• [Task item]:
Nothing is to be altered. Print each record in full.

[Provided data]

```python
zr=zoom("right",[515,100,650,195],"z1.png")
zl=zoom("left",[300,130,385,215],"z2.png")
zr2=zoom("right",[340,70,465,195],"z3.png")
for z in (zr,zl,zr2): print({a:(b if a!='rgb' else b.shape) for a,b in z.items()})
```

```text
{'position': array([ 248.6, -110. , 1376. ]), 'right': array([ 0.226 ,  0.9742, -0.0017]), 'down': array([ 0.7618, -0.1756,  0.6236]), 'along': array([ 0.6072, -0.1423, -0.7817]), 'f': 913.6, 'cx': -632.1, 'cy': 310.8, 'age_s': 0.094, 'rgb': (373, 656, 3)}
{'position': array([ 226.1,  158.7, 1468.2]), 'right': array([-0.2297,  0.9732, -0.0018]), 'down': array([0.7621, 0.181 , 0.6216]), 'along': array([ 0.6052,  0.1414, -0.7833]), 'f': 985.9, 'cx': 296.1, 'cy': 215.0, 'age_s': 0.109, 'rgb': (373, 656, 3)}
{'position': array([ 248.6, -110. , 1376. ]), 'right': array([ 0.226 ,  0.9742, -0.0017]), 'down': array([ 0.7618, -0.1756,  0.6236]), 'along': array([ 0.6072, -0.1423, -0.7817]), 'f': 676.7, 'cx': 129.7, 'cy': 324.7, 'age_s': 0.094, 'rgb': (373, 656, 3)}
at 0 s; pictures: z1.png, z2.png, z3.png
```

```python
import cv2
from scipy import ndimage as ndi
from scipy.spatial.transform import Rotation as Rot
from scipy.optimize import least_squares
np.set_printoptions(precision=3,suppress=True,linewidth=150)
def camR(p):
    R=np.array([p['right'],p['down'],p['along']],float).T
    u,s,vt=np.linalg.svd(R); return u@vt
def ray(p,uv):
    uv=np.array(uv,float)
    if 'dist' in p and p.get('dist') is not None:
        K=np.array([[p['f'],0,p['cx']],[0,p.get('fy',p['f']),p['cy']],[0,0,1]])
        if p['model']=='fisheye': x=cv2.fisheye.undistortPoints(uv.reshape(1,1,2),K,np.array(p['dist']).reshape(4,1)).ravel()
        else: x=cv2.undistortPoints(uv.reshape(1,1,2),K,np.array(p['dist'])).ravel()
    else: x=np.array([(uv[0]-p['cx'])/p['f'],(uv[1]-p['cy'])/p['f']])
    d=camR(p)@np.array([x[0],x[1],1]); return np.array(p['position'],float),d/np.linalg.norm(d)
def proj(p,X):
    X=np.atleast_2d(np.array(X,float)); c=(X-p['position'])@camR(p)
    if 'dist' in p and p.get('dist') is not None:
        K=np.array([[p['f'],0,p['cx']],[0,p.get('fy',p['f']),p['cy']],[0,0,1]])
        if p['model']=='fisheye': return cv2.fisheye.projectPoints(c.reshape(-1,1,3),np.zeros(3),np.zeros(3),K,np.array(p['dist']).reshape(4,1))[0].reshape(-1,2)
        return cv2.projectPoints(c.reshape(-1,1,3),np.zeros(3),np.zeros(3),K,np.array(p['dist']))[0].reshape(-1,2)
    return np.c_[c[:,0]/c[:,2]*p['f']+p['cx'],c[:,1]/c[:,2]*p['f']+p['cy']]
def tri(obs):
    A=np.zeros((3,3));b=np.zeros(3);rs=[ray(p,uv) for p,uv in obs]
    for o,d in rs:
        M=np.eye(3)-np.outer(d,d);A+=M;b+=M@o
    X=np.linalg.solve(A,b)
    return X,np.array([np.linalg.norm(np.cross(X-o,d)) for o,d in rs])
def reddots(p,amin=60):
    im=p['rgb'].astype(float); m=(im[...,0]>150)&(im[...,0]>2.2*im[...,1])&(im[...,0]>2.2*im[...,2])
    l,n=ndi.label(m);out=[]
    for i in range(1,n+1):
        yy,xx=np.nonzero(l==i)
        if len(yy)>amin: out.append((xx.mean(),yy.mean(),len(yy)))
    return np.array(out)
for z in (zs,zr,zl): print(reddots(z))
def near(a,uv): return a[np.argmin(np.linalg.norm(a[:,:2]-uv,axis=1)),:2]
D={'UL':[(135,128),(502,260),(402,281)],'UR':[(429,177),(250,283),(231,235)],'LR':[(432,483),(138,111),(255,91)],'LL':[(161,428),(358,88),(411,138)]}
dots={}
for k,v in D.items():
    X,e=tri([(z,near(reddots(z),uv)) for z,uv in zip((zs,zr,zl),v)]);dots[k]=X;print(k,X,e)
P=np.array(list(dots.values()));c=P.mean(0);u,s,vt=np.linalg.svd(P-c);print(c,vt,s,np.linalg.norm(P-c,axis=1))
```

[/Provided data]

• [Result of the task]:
```python
zr=zoom("right",[515,100,650,195],"z1.png")
zl=zoom("left",[300,130,385,215],"z2.png")
zr2=zoom("right",[340,70,465,195],"z3.png")
for z in (zr,zl,zr2): print({a:(b if a!='rgb' else b.shape) for a,b in z.items()})
```

```text
{'position': array([ 248.6, -110. , 1376. ]), 'right': array([ 0.226 ,  0.9742, -0.0017]), 'down': array([ 0.7618, -0.1756,  0.6236]), 'along': array([ 0.6072, -0.1423, -0.7817]), 'f': 913.6, 'cx': -632.1, 'cy': 310.8, 'age_s': 0.094, 'rgb': (373, 656, 3)}
{'position': array([ 226.1,  158.7, 1468.2]), 'right': array([-0.2297,  0.9732, -0.0018]), 'down': array([0.7621, 0.181 , 0.6216]), 'along': array([ 0.6052,  0.1414, -0.7833]), 'f': 985.9, 'cx': 296.1, 'cy': 215.0, 'age_s': 0.109, 'rgb': (373, 656, 3)}
{'position': array([ 248.6, -110. , 1376. ]), 'right': array([ 0.226 ,  0.9742, -0.0017]), 'down': array([ 0.7618, -0.1756,  0.6236]), 'along': array([ 0.6072, -0.1423, -0.7817]), 'f': 676.7, 'cx': 129.7, 'cy': 324.7, 'age_s': 0.094, 'rgb': (373, 656, 3)}
at 0 s; pictures: z1.png, z2.png, z3.png
```

```python
import cv2
from scipy import ndimage as ndi
from scipy.spatial.transform import Rotation as Rot
from scipy.optimize import least_squares
np.set_printoptions(precision=3,suppress=True,linewidth=150)
def camR(p):
    R=np.array([p['right'],p['down'],p['along']],float).T
    u,s,vt=np.linalg.svd(R); return u@vt
def ray(p,uv):
    uv=np.array(uv,float)
    if 'dist' in p and p.get('dist') is not None:
        K=np.array([[p['f'],0,p['cx']],[0,p.get('fy',p['f']),p['cy']],[0,0,1]])
        if p['model']=='fisheye': x=cv2.fisheye.undistortPoints(uv.reshape(1,1,2),K,np.array(p['dist']).reshape(4,1)).ravel()
        else: x=cv2.undistortPoints(uv.reshape(1,1,2),K,np.array(p['dist'])).ravel()
    else: x=np.array([(uv[0]-p['cx'])/p['f'],(uv[1]-p['cy'])/p['f']])
    d=camR(p)@np.array([x[0],x[1],1]); return np.array(p['position'],float),d/np.linalg.norm(d)
def proj(p,X):
    X=np.atleast_2d(np.array(X,float)); c=(X-p['position'])@camR(p)
    if 'dist' in p and p.get('dist') is not None:
        K=np.array([[p['f'],0,p['cx']],[0,p.get('fy',p['f']),p['cy']],[0,0,1]])
        if p['model']=='fisheye': return cv2.fisheye.projectPoints(c.reshape(-1,1,3),np.zeros(3),np.zeros(3),K,np.array(p['dist']).reshape(4,1))[0].reshape(-1,2)
        return cv2.projectPoints(c.reshape(-1,1,3),np.zeros(3),np.zeros(3),K,np.array(p['dist']))[0].reshape(-1,2)
    return np.c_[c[:,0]/c[:,2]*p['f']+p['cx'],c[:,1]/c[:,2]*p['f']+p['cy']]
def tri(obs):
    A=np.zeros((3,3));b=np.zeros(3);rs=[ray(p,uv) for p,uv in obs]
    for o,d in rs:
        M=np.eye(3)-np.outer(d,d);A+=M;b+=M@o
    X=np.linalg.solve(A,b)
    return X,np.array([np.linalg.norm(np.cross(X-o,d)) for o,d in rs])
def reddots(p,amin=60):
    im=p['rgb'].astype(float); m=(im[...,0]>150)&(im[...,0]>2.2*im[...,1])&(im[...,0]>2.2*im[...,2])
    l,n=ndi.label(m);out=[]
    for i in range(1,n+1):
        yy,xx=np.nonzero(l==i)
        if len(yy)>amin: out.append((xx.mean(),yy.mean(),len(yy)))
    return np.array(out)
for z in (zs,zr,zl): print(reddots(z))
def near(a,uv): return a[np.argmin(np.linalg.norm(a[:,:2]-uv,axis=1)),:2]
D={'UL':[(135,128),(502,260),(402,281)],'UR':[(429,177),(250,283),(231,235)],'LR':[(432,483),(138,111),(255,91)],'LL':[(161,428),(358,88),(411,138)]}
dots={}
for k,v in D.items():
    X,e=tri([(z,near(reddots(z),uv)) for z,uv in zip((zs,zr,zl),v)]);dots[k]=X;print(k,X,e)
P=np.array(list(dots.values()));c=P.mean(0);u,s,vt=np.linalg.svd(P-c);print(c,vt,s,np.linalg.norm(P-c,axis=1))
```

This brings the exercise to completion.